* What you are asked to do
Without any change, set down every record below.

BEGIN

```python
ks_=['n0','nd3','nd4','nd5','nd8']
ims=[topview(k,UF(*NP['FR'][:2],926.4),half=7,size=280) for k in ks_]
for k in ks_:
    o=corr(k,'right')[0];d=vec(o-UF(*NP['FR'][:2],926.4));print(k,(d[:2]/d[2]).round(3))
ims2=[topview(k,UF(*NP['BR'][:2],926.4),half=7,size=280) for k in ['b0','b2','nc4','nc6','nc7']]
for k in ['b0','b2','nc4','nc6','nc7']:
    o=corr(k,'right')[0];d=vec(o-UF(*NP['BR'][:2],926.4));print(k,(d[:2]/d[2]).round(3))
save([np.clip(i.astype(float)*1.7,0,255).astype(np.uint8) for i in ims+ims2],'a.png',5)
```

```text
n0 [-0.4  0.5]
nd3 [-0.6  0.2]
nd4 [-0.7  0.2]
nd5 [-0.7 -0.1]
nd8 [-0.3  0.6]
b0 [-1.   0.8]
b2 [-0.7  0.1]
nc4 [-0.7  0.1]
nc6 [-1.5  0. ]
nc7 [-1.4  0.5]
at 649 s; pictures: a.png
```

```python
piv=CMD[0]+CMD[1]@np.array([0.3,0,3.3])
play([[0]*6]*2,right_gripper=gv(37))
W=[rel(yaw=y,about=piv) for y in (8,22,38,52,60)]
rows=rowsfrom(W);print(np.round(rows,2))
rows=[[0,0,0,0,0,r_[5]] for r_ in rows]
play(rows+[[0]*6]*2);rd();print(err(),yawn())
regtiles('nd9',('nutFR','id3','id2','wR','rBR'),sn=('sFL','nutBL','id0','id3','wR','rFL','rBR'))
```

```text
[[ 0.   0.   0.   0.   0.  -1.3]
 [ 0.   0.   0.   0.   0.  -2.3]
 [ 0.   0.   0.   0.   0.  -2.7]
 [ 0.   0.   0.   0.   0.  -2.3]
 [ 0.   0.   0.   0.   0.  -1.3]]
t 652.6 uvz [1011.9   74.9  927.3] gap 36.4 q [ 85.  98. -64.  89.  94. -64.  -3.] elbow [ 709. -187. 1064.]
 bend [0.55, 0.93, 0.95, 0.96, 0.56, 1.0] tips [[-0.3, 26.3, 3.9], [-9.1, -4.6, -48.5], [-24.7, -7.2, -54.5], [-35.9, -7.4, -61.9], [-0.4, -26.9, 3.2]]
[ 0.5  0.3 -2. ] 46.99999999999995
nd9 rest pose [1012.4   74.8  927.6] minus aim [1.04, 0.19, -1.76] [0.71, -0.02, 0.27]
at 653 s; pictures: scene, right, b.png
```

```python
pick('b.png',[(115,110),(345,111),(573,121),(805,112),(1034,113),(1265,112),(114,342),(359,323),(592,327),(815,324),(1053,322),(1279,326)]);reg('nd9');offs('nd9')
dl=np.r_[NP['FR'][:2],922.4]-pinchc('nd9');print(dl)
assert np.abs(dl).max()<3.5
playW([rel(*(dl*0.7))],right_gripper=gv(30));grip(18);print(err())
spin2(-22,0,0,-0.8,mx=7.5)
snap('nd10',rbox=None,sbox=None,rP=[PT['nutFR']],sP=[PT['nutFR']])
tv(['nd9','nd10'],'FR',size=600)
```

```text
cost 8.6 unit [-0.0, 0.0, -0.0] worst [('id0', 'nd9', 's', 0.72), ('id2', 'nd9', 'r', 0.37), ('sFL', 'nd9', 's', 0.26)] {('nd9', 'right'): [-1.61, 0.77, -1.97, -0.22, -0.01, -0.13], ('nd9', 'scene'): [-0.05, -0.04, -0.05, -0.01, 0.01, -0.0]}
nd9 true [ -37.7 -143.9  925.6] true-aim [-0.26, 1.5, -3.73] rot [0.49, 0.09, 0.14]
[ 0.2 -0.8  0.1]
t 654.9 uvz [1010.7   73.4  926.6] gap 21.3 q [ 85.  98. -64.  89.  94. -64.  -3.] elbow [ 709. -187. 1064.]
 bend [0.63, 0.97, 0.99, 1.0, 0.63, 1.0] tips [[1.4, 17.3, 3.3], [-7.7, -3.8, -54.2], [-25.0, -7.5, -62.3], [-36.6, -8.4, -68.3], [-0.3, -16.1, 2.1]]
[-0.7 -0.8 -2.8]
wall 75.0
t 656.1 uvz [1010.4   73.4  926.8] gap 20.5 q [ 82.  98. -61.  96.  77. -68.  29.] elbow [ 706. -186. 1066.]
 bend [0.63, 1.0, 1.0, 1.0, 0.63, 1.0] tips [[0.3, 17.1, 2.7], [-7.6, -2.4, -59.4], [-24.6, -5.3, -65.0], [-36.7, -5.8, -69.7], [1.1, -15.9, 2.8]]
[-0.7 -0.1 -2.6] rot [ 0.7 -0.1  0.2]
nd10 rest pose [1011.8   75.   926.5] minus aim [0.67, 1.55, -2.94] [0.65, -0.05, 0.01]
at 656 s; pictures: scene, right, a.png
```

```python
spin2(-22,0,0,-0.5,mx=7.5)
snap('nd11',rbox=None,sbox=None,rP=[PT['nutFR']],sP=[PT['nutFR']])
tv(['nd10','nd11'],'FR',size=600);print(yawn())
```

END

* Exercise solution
```python
ks_=['n0','nd3','nd4','nd5','nd8']
ims=[topview(k,UF(*NP['FR'][:2],926.4),half=7,size=280) for k in ks_]
for k in ks_:
    o=corr(k,'right')[0];d=vec(o-UF(*NP['FR'][:2],926.4));print(k,(d[:2]/d[2]).round(3))
ims2=[topview(k,UF(*NP['BR'][:2],926.4),half=7,size=280) for k in ['b0','b2','nc4','nc6','nc7']]
for k in ['b0','b2','nc4','nc6','nc7']:
    o=corr(k,'right')[0];d=vec(o-UF(*NP['BR'][:2],926.4));print(k,(d[:2]/d[2]).round(3))
save([np.clip(i.astype(float)*1.7,0,255).astype(np.uint8) for i in ims+ims2],'a.png',5)
```

```text
n0 [-0.4  0.5]
nd3 [-0.6  0.2]
nd4 [-0.7  0.2]
nd5 [-0.7 -0.1]
nd8 [-0.3  0.6]
b0 [-1.   0.8]
b2 [-0.7  0.1]
nc4 [-0.7  0.1]
nc6 [-1.5  0. ]
nc7 [-1.4  0.5]
at 649 s; pictures: a.png
```

```python
piv=CMD[0]+CMD[1]@np.array([0.3,0,3.3])
play([[0]*6]*2,right_gripper=gv(37))
W=[rel(yaw=y,about=piv) for y in (8,22,38,52,60)]
rows=rowsfrom(W);print(np.round(rows,2))
rows=[[0,0,0,0,0,r_[5]] for r_ in rows]
play(rows+[[0]*6]*2);rd();print(err(),yawn())
regtiles('nd9',('nutFR','id3','id2','wR','rBR'),sn=('sFL','nutBL','id0','id3','wR','rFL','rBR'))
```

```text
[[ 0.   0.   0.   0.   0.  -1.3]
 [ 0.   0.   0.   0.   0.  -2.3]
 [ 0.   0.   0.   0.   0.  -2.7]
 [ 0.   0.   0.   0.   0.  -2.3]
 [ 0.   0.   0.   0.   0.  -1.3]]
t 652.6 uvz [1011.9   74.9  927.3] gap 36.4 q [ 85.  98. -64.  89.  94. -64.  -3.] elbow [ 709. -187. 1064.]
 bend [0.55, 0.93, 0.95, 0.96, 0.56, 1.0] tips [[-0.3, 26.3, 3.9], [-9.1, -4.6, -48.5], [-24.7, -7.2, -54.5], [-35.9, -7.4, -61.9], [-0.4, -26.9, 3.2]]
[ 0.5  0.3 -2. ] 46.99999999999995
nd9 rest pose [1012.4   74.8  927.6] minus aim [1.04, 0.19, -1.76] [0.71, -0.02, 0.27]
at 653 s; pictures: scene, right, b.png
```

```python
pick('b.png',[(115,110),(345,111),(573,121),(805,112),(1034,113),(1265,112),(114,342),(359,323),(592,327),(815,324),(1053,322),(1279,326)]);reg('nd9');offs('nd9')
dl=np.r_[NP['FR'][:2],922.4]-pinchc('nd9');print(dl)
assert np.abs(dl).max()<3.5
playW([rel(*(dl*0.7))],right_gripper=gv(30));grip(18);print(err())
spin2(-22,0,0,-0.8,mx=7.5)
snap('nd10',rbox=None,sbox=None,rP=[PT['nutFR']],sP=[PT['nutFR']])
tv(['nd9','nd10'],'FR',size=600)
```

```text
cost 8.6 unit [-0.0, 0.0, -0.0] worst [('id0', 'nd9', 's', 0.72), ('id2', 'nd9', 'r', 0.37), ('sFL', 'nd9', 's', 0.26)] {('nd9', 'right'): [-1.61, 0.77, -1.97, -0.22, -0.01, -0.13], ('nd9', 'scene'): [-0.05, -0.04, -0.05, -0.01, 0.01, -0.0]}
nd9 true [ -37.7 -143.9  925.6] true-aim [-0.26, 1.5, -3.73] rot [0.49, 0.09, 0.14]
[ 0.2 -0.8  0.1]
t 654.9 uvz [1010.7   73.4  926.6] gap 21.3 q [ 85.  98. -64.  89.  94. -64.  -3.] elbow [ 709. -187. 1064.]
 bend [0.63, 0.97, 0.99, 1.0, 0.63, 1.0] tips [[1.4, 17.3, 3.3], [-7.7, -3.8, -54.2], [-25.0, -7.5, -62.3], [-36.6, -8.4, -68.3], [-0.3, -16.1, 2.1]]
[-0.7 -0.8 -2.8]
wall 75.0
t 656.1 uvz [1010.4   73.4  926.8] gap 20.5 q [ 82.  98. -61.  96.  77. -68.  29.] elbow [ 706. -186. 1066.]
 bend [0.63, 1.0, 1.0, 1.0, 0.63, 1.0] tips [[0.3, 17.1, 2.7], [-7.6, -2.4, -59.4], [-24.6, -5.3, -65.0], [-36.7, -5.8, -69.7], [1.1, -15.9, 2.8]]
[-0.7 -0.1 -2.6] rot [ 0.7 -0.1  0.2]
nd10 rest pose [1011.8   75.   926.5] minus aim [0.67, 1.55, -2.94] [0.65, -0.05, 0.01]
at 656 s; pictures: scene, right, a.png
```

```python
spin2(-22,0,0,-0.5,mx=7.5)
snap('nd11',rbox=None,sbox=None,rP=[PT['nutFR']],sP=[PT['nutFR']])
tv(['nd10','nd11'],'FR',size=600);print(yawn())
```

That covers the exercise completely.